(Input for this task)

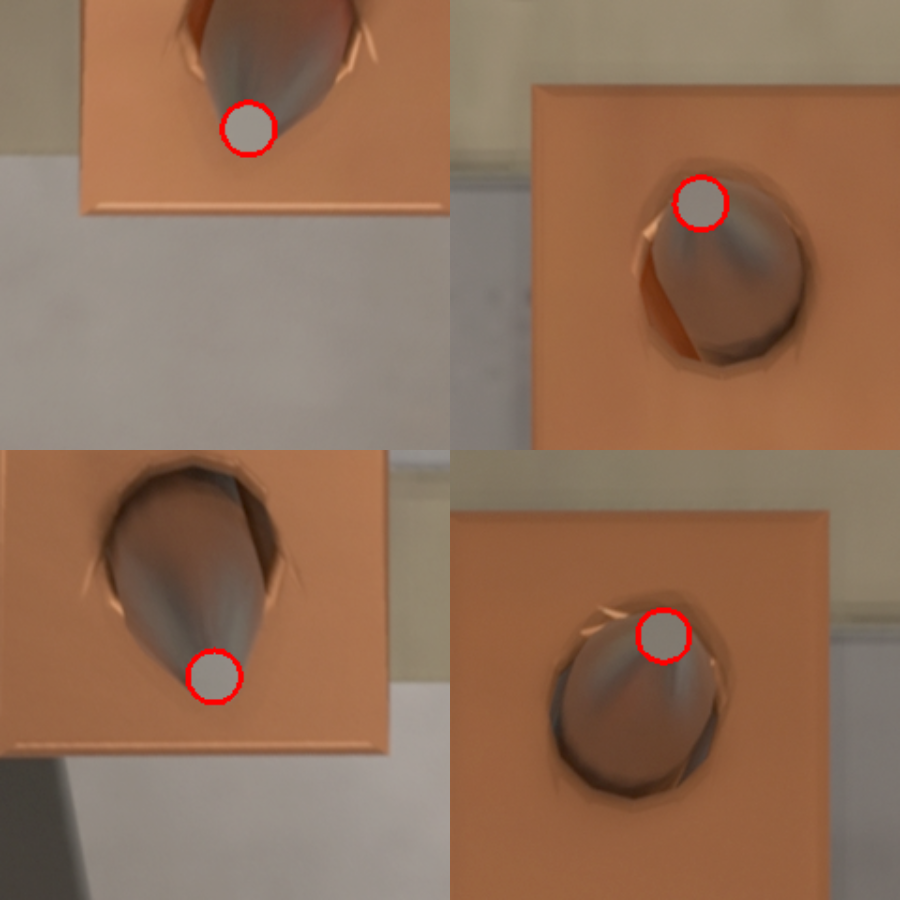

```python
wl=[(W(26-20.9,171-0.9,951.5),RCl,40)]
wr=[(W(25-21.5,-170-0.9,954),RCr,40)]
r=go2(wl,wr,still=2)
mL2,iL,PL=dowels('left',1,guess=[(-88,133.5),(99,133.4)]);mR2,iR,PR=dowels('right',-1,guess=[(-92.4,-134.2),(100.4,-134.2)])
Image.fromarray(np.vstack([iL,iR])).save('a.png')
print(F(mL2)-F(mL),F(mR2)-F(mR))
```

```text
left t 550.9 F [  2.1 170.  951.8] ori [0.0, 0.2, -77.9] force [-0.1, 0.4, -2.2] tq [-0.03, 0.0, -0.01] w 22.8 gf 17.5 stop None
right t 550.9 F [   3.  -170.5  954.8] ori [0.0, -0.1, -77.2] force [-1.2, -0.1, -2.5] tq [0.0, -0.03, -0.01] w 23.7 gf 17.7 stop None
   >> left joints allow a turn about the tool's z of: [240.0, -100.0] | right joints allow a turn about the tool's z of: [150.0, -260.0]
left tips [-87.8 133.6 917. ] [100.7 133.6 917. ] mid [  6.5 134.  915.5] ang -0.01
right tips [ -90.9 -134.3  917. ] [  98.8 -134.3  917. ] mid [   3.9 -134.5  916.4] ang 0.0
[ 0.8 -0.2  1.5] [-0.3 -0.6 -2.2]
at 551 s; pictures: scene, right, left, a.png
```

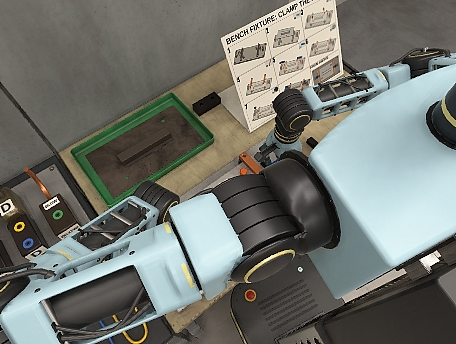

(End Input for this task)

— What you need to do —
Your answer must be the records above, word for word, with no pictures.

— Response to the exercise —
```python
wl=[(W(26-20.9,171-0.9,951.5),RCl,40)]
wr=[(W(25-21.5,-170-0.9,954),RCr,40)]
r=go2(wl,wr,still=2)
mL2,iL,PL=dowels('left',1,guess=[(-88,133.5),(99,133.4)]);mR2,iR,PR=dowels('right',-1,guess=[(-92.4,-134.2),(100.4,-134.2)])
Image.fromarray(np.vstack([iL,iR])).save('a.png')
print(F(mL2)-F(mL),F(mR2)-F(mR))
```

```text
left t 550.9 F [  2.1 170.  951.8] ori [0.0, 0.2, -77.9] force [-0.1, 0.4, -2.2] tq [-0.03, 0.0, -0.01] w 22.8 gf 17.5 stop None
right t 550.9 F [   3.  -170.5  954.8] ori [0.0, -0.1, -77.2] force [-1.2, -0.1, -2.5] tq [0.0, -0.03, -0.01] w 23.7 gf 17.7 stop None
   >> left joints allow a turn about the tool's z of: [240.0, -100.0] | right joints allow a turn about the tool's z of: [150.0, -260.0]
left tips [-87.8 133.6 917. ] [100.7 133.6 917. ] mid [  6.5 134.  915.5] ang -0.01
right tips [ -90.9 -134.3  917. ] [  98.8 -134.3  917. ] mid [   3.9 -134.5  916.4] ang 0.0
[ 0.8 -0.2  1.5] [-0.3 -0.6 -2.2]
at 551 s; pictures: scene, right, left, a.png
```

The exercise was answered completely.